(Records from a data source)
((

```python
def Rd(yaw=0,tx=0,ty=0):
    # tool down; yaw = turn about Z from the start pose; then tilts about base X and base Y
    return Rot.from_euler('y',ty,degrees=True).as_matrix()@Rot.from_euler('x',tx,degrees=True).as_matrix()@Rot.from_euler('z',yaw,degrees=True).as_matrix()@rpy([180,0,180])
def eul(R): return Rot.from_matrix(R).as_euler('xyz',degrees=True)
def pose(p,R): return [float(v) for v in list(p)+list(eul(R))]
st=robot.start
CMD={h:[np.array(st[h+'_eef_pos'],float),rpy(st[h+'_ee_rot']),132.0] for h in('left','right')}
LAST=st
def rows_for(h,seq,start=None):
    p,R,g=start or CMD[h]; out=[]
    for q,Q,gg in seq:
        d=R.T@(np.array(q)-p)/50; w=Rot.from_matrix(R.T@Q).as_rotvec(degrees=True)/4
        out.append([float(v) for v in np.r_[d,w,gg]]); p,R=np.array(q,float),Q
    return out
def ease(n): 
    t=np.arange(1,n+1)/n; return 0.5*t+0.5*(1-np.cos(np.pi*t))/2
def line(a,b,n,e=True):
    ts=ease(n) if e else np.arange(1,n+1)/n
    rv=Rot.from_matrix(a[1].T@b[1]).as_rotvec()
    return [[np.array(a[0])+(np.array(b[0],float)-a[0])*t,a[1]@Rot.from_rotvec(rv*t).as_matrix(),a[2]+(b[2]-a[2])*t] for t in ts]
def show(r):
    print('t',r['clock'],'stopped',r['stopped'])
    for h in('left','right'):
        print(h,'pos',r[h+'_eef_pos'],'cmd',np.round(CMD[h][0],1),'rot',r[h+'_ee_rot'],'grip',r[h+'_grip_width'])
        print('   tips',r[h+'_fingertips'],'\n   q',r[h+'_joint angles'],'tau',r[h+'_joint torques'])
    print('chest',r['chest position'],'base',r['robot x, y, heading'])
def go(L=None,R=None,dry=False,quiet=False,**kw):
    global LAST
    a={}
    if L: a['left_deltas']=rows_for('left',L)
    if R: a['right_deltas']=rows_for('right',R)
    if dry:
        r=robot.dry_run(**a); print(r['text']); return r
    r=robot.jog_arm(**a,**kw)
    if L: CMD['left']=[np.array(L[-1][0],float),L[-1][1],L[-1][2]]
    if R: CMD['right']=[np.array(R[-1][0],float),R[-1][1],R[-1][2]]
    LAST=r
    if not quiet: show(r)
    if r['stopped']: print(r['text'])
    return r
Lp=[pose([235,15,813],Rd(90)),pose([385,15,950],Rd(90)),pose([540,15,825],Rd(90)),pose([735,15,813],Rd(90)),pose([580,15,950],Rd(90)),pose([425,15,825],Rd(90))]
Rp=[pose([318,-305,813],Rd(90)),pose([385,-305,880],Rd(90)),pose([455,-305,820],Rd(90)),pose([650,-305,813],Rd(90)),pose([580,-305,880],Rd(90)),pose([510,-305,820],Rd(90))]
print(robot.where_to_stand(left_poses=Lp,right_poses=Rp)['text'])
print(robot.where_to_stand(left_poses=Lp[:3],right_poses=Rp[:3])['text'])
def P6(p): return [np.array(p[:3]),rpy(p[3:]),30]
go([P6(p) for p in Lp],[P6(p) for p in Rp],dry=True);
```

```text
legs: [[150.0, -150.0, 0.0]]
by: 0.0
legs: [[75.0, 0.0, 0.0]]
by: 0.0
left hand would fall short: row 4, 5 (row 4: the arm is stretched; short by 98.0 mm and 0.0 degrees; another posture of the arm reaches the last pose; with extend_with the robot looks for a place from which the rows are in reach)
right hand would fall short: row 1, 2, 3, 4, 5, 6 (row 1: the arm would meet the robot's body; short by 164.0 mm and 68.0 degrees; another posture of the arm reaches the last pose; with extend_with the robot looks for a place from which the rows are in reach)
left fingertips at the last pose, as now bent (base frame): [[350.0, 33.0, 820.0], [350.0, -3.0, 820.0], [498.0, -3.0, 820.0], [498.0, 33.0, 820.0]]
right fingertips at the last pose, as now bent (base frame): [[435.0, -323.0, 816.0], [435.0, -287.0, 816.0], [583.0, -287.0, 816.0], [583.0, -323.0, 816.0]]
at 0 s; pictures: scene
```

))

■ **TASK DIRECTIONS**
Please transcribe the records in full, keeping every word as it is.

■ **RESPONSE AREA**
```python
def Rd(yaw=0,tx=0,ty=0):
    # tool down; yaw = turn about Z from the start pose; then tilts about base X and base Y
    return Rot.from_euler('y',ty,degrees=True).as_matrix()@Rot.from_euler('x',tx,degrees=True).as_matrix()@Rot.from_euler('z',yaw,degrees=True).as_matrix()@rpy([180,0,180])
def eul(R): return Rot.from_matrix(R).as_euler('xyz',degrees=True)
def pose(p,R): return [float(v) for v in list(p)+list(eul(R))]
st=robot.start
CMD={h:[np.array(st[h+'_eef_pos'],float),rpy(st[h+'_ee_rot']),132.0] for h in('left','right')}
LAST=st
def rows_for(h,seq,start=None):
    p,R,g=start or CMD[h]; out=[]
    for q,Q,gg in seq:
        d=R.T@(np.array(q)-p)/50; w=Rot.from_matrix(R.T@Q).as_rotvec(degrees=True)/4
        out.append([float(v) for v in np.r_[d,w,gg]]); p,R=np.array(q,float),Q
    return out
def ease(n): 
    t=np.arange(1,n+1)/n; return 0.5*t+0.5*(1-np.cos(np.pi*t))/2
def line(a,b,n,e=True):
    ts=ease(n) if e else np.arange(1,n+1)/n
    rv=Rot.from_matrix(a[1].T@b[1]).as_rotvec()
    return [[np.array(a[0])+(np.array(b[0],float)-a[0])*t,a[1]@Rot.from_rotvec(rv*t).as_matrix(),a[2]+(b[2]-a[2])*t] for t in ts]
def show(r):
    print('t',r['clock'],'stopped',r['stopped'])
    for h in('left','right'):
        print(h,'pos',r[h+'_eef_pos'],'cmd',np.round(CMD[h][0],1),'rot',r[h+'_ee_rot'],'grip',r[h+'_grip_width'])
        print('   tips',r[h+'_fingertips'],'\n   q',r[h+'_joint angles'],'tau',r[h+'_joint torques'])
    print('chest',r['chest position'],'base',r['robot x, y, heading'])
def go(L=None,R=None,dry=False,quiet=False,**kw):
    global LAST
    a={}
    if L: a['left_deltas']=rows_for('left',L)
    if R: a['right_deltas']=rows_for('right',R)
    if dry:
        r=robot.dry_run(**a); print(r['text']); return r
    r=robot.jog_arm(**a,**kw)
    if L: CMD['left']=[np.array(L[-1][0],float),L[-1][1],L[-1][2]]
    if R: CMD['right']=[np.array(R[-1][0],float),R[-1][1],R[-1][2]]
    LAST=r
    if not quiet: show(r)
    if r['stopped']: print(r['text'])
    return r
Lp=[pose([235,15,813],Rd(90)),pose([385,15,950],Rd(90)),pose([540,15,825],Rd(90)),pose([735,15,813],Rd(90)),pose([580,15,950],Rd(90)),pose([425,15,825],Rd(90))]
Rp=[pose([318,-305,813],Rd(90)),pose([385,-305,880],Rd(90)),pose([455,-305,820],Rd(90)),pose([650,-305,813],Rd(90)),pose([580,-305,880],Rd(90)),pose([510,-305,820],Rd(90))]
print(robot.where_to_stand(left_poses=Lp,right_poses=Rp)['text'])
print(robot.where_to_stand(left_poses=Lp[:3],right_poses=Rp[:3])['text'])
def P6(p): return [np.array(p[:3]),rpy(p[3:]),30]
go([P6(p) for p in Lp],[P6(p) for p in Rp],dry=True);
```

```text
legs: [[150.0, -150.0, 0.0]]
by: 0.0
legs: [[75.0, 0.0, 0.0]]
by: 0.0
left hand would fall short: row 4, 5 (row 4: the arm is stretched; short by 98.0 mm and 0.0 degrees; another posture of the arm reaches the last pose; with extend_with the robot looks for a place from which the rows are in reach)
right hand would fall short: row 1, 2, 3, 4, 5, 6 (row 1: the arm would meet the robot's body; short by 164.0 mm and 68.0 degrees; another posture of the arm reaches the last pose; with extend_with the robot looks for a place from which the rows are in reach)
left fingertips at the last pose, as now bent (base frame): [[350.0, 33.0, 820.0], [350.0, -3.0, 820.0], [498.0, -3.0, 820.0], [498.0, 33.0, 820.0]]
right fingertips at the last pose, as now bent (base frame): [[435.0, -323.0, 816.0], [435.0, -287.0, 816.0], [583.0, -287.0, 816.0], [583.0, -323.0, 816.0]]
at 0 s; pictures: scene
```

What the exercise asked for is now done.